“On Thursday night I noticed that the dam was in good order and the water was nearly seven feet from the top. When the water is at this height the lake is then nearly three miles in length. It rained hard on Thursday night and I rode up to the end of the lake on the eventful day and saw that the woods around there was teeming with a seething cauldron of water. Colonel Unger, the president of the fishing club that owns the property, put twenty-five Italians to work to fix the dam. A farmer in the vicinity also lent a willing hand. To strengthen the dam a plow was run along the top of it, and earth was then thrown into the furrows. On the west side a channel was dug and a sluice was constructed. We cut through about four feet of shale rock, when we came to solid rock which was impossible to cut without blasting. Once we got the channel open the water leaped down to the bed-rock, and a stream fully twenty feet wide and three feet deep rushed out on that end of the dam, while great quantities of water were coming in by the pier at the other end. And then in the face of this great escape of water from the dam, it kept rising at the rate of ten inches an hour.

“At noon I fully believed that it was practically impossible to save the dam, and I got on a horse and galloped down to South Fork, and gave the alarm, telling the people at the same time of their danger, and advising them to get to a place of safety. I also sent a couple of men to the telegraph tower, two miles away, to send messages to Johnstown and Cambria and to the other points on the way. The young girl at the instrument fainted when the news reached her, and was carried away. Then, by the timely warning given, the people at South Fork had an opportunity to move their household goods and betake themselves to a place of safety. Only one person was drowned in that place, and he was trying to save an old washtub that was floating down-stream.

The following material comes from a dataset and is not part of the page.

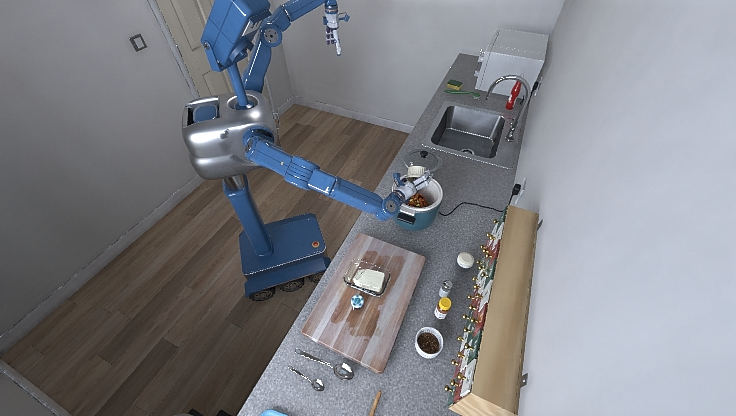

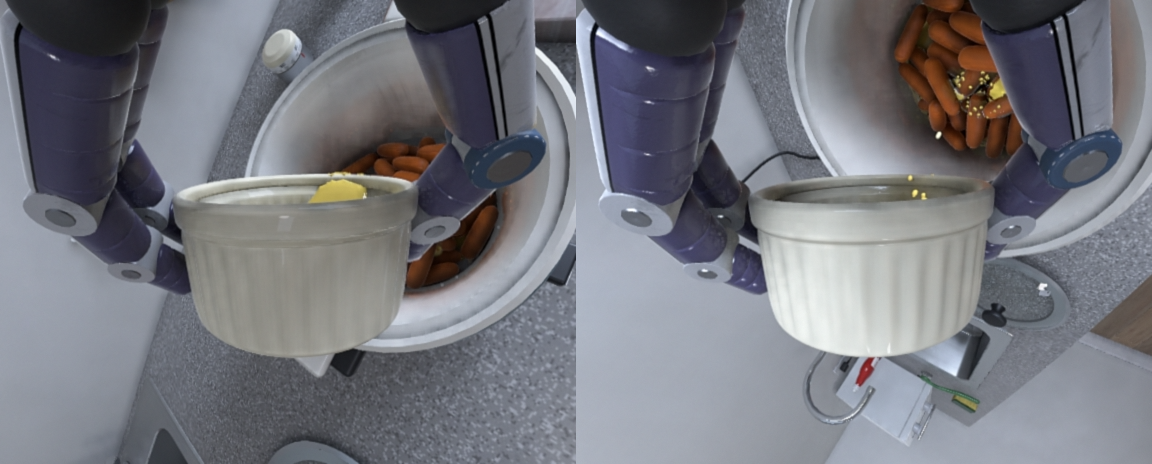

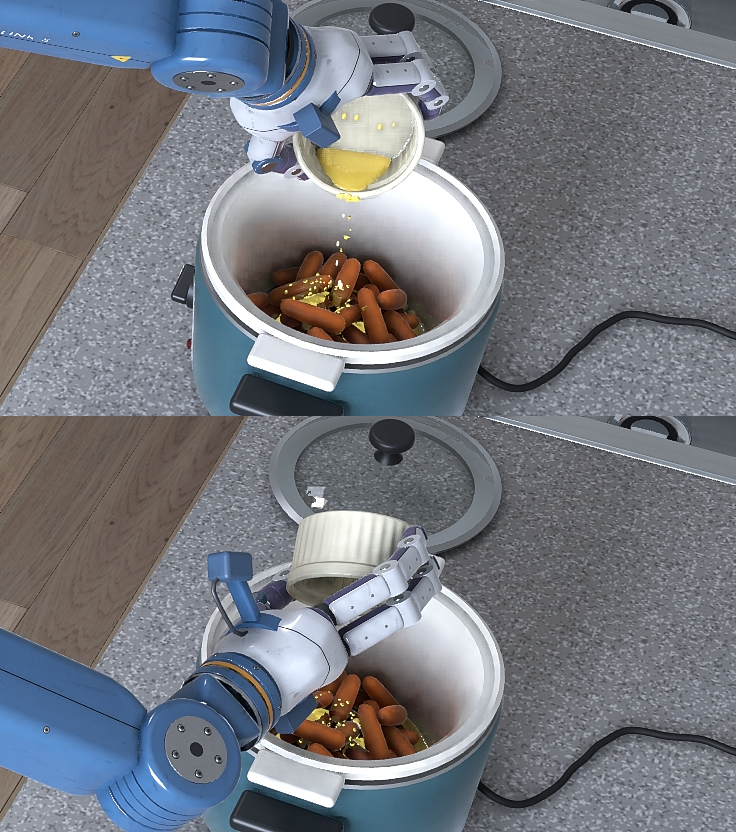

“It was noon when the messages were sent out, so that the people of Johnstown had just three hours to fly to a place of safety. Why they did not heed the warning will never be told. I then remounted my horse and rode to the dam, expecting at every moment to meet the lake rushing down the mountain-side, but when I reached there I found the dam still intact, although the water had then reached the top of it. At one P. M. I walked over the dam, and then the water was about three inches on it, and was gradually gnawing away its face. As the stream leaped down the outer face, the water was rapidly wearing down the edge of the embankment, and I knew that it was a question of but a few hours. From my knowledge I should say there was fully ten million tons of water in the lake at one o’clock, while the pressure was largely increased by the swollen streams that flowed into it, but even then the dam could have stood it if the level of the water had been kept below the top. But, coupled with this, there was the constantly trickling of the water over the sides, which was slowly but surely wearing the banks away.

“The big break took place at just three o’clock, and it was about ten feet wide at first and shallow; but when the opening was made the fearful rushing waters opened the gap with such increasing rapidity that soon after the entire lake leaped out and started on its fearful march of death down the Valley of the Conemaugh. It took but forty minutes to drain that three miles of water, and the downpour of millions of tons of water was irresistible. The big boulders and great rafters and logs that were in the bed of the river were picked up, like so much chaff, and carried down the torrent for miles. Trees that stood fully seventy-five feet in height and four feet through were snapped off like pipe-stems.”


[CHAPTER XII.]

One of the most thrilling incidents of the disaster was the performance of A. J. Leonard, whose family reside in Morrellville. He was at work, and hearing that his house had been swept away, determined at all hazards to ascertain the fate of his family. The bridges having been carried away, he constructed a temporary raft, and clinging to it as close as a cat to the side of a fence, he pushed his frail craft out in the raging torrent and started on a chase which, to all who were watching, seemed to mean an embrace in death.

Heedless of cries “For God’s sake, go back, you will be drowned,” and “Don’t attempt it,” he persevered. As the raft struck the current he threw off his coat and in his shirt sleeves braved the stream. Down plunged the boards and down went Leonard, but as it rose he was seen still clinging. A mighty shout arose from the throats of the hundreds on the banks, who were now deeply interested, earnestly hoping he would successfully ford the stream.

Down again went his bark, but nothing, it seemed, could shake Leonard off. The craft shot up in the air apparently ten or twelve feet, and Leonard stuck to it tenaciously. Slowly but surely he worked his boat to the other side of the stream, and after what seemed an awful suspense he finally landed, amid ringing cheers of men, women, and children.